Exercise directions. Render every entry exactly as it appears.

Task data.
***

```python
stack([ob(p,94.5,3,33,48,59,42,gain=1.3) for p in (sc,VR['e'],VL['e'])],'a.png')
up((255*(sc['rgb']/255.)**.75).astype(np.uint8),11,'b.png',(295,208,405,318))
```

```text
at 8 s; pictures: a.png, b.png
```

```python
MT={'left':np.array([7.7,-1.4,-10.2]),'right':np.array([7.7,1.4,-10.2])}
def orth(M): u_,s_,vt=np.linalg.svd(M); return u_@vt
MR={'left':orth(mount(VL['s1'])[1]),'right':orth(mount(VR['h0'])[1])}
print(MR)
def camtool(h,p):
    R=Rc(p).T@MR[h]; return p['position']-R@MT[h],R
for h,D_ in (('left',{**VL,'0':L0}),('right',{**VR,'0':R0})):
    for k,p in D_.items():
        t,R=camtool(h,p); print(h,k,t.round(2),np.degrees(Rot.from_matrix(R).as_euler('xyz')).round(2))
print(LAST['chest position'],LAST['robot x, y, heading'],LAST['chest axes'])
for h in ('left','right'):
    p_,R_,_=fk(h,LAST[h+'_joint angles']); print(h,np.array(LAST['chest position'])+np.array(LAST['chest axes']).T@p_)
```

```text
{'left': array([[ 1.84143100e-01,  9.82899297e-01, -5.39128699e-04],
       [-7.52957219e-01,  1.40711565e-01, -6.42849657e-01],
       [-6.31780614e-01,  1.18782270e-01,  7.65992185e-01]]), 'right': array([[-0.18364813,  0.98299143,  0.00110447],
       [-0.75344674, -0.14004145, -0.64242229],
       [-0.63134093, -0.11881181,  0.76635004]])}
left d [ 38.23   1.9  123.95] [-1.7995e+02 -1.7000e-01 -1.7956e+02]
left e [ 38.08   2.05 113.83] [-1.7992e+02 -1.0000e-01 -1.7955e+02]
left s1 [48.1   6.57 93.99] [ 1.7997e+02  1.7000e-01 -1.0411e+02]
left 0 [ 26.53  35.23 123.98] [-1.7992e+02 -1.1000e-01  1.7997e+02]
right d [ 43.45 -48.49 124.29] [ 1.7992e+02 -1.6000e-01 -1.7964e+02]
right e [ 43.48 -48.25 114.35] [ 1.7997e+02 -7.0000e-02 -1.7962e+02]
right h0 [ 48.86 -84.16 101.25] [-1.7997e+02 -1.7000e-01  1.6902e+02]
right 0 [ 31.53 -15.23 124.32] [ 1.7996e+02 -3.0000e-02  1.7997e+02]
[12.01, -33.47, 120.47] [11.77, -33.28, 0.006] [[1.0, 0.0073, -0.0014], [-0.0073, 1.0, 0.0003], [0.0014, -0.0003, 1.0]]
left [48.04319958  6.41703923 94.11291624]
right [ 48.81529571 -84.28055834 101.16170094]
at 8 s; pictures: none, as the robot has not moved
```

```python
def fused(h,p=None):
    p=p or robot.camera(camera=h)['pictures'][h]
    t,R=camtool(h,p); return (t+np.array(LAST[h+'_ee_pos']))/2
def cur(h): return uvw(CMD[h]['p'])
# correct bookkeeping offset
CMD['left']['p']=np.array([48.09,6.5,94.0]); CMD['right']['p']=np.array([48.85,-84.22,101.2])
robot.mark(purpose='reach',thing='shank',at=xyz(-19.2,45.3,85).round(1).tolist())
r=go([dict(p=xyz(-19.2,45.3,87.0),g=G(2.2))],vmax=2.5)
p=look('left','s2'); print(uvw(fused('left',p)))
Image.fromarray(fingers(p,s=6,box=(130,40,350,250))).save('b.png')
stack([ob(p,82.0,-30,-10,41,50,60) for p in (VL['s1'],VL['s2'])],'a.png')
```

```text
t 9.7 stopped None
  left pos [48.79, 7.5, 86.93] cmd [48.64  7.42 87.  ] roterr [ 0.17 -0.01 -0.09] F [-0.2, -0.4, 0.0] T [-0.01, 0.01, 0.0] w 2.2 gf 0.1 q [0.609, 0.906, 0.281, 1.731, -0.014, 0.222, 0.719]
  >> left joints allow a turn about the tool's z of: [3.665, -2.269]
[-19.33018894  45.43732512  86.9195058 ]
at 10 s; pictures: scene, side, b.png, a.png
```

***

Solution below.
```python
stack([ob(p,94.5,3,33,48,59,42,gain=1.3) for p in (sc,VR['e'],VL['e'])],'a.png')
up((255*(sc['rgb']/255.)**.75).astype(np.uint8),11,'b.png',(295,208,405,318))
```

```text
at 8 s; pictures: a.png, b.png
```

```python
MT={'left':np.array([7.7,-1.4,-10.2]),'right':np.array([7.7,1.4,-10.2])}
def orth(M): u_,s_,vt=np.linalg.svd(M); return u_@vt
MR={'left':orth(mount(VL['s1'])[1]),'right':orth(mount(VR['h0'])[1])}
print(MR)
def camtool(h,p):
    R=Rc(p).T@MR[h]; return p['position']-R@MT[h],R
for h,D_ in (('left',{**VL,'0':L0}),('right',{**VR,'0':R0})):
    for k,p in D_.items():
        t,R=camtool(h,p); print(h,k,t.round(2),np.degrees(Rot.from_matrix(R).as_euler('xyz')).round(2))
print(LAST['chest position'],LAST['robot x, y, heading'],LAST['chest axes'])
for h in ('left','right'):
    p_,R_,_=fk(h,LAST[h+'_joint angles']); print(h,np.array(LAST['chest position'])+np.array(LAST['chest axes']).T@p_)
```

```text
{'left': array([[ 1.84143100e-01,  9.82899297e-01, -5.39128699e-04],
       [-7.52957219e-01,  1.40711565e-01, -6.42849657e-01],
       [-6.31780614e-01,  1.18782270e-01,  7.65992185e-01]]), 'right': array([[-0.18364813,  0.98299143,  0.00110447],
       [-0.75344674, -0.14004145, -0.64242229],
       [-0.63134093, -0.11881181,  0.76635004]])}
left d [ 38.23   1.9  123.95] [-1.7995e+02 -1.7000e-01 -1.7956e+02]
left e [ 38.08   2.05 113.83] [-1.7992e+02 -1.0000e-01 -1.7955e+02]
left s1 [48.1   6.57 93.99] [ 1.7997e+02  1.7000e-01 -1.0411e+02]
left 0 [ 26.53  35.23 123.98] [-1.7992e+02 -1.1000e-01  1.7997e+02]
right d [ 43.45 -48.49 124.29] [ 1.7992e+02 -1.6000e-01 -1.7964e+02]
right e [ 43.48 -48.25 114.35] [ 1.7997e+02 -7.0000e-02 -1.7962e+02]
right h0 [ 48.86 -84.16 101.25] [-1.7997e+02 -1.7000e-01  1.6902e+02]
right 0 [ 31.53 -15.23 124.32] [ 1.7996e+02 -3.0000e-02  1.7997e+02]
[12.01, -33.47, 120.47] [11.77, -33.28, 0.006] [[1.0, 0.0073, -0.0014], [-0.0073, 1.0, 0.0003], [0.0014, -0.0003, 1.0]]
left [48.04319958  6.41703923 94.11291624]
right [ 48.81529571 -84.28055834 101.16170094]
at 8 s; pictures: none, as the robot has not moved
```

```python
def fused(h,p=None):
    p=p or robot.camera(camera=h)['pictures'][h]
    t,R=camtool(h,p); return (t+np.array(LAST[h+'_ee_pos']))/2
def cur(h): return uvw(CMD[h]['p'])
# correct bookkeeping offset
CMD['left']['p']=np.array([48.09,6.5,94.0]); CMD['right']['p']=np.array([48.85,-84.22,101.2])
robot.mark(purpose='reach',thing='shank',at=xyz(-19.2,45.3,85).round(1).tolist())
r=go([dict(p=xyz(-19.2,45.3,87.0),g=G(2.2))],vmax=2.5)
p=look('left','s2'); print(uvw(fused('left',p)))
Image.fromarray(fingers(p,s=6,box=(130,40,350,250))).save('b.png')
stack([ob(p,82.0,-30,-10,41,50,60) for p in (VL['s1'],VL['s2'])],'a.png')
```

```text
t 9.7 stopped None
  left pos [48.79, 7.5, 86.93] cmd [48.64  7.42 87.  ] roterr [ 0.17 -0.01 -0.09] F [-0.2, -0.4, 0.0] T [-0.01, 0.01, 0.0] w 2.2 gf 0.1 q [0.609, 0.906, 0.281, 1.731, -0.014, 0.222, 0.719]
  >> left joints allow a turn about the tool's z of: [3.665, -2.269]
[-19.33018894  45.43732512  86.9195058 ]
at 10 s; pictures: scene, side, b.png, a.png
```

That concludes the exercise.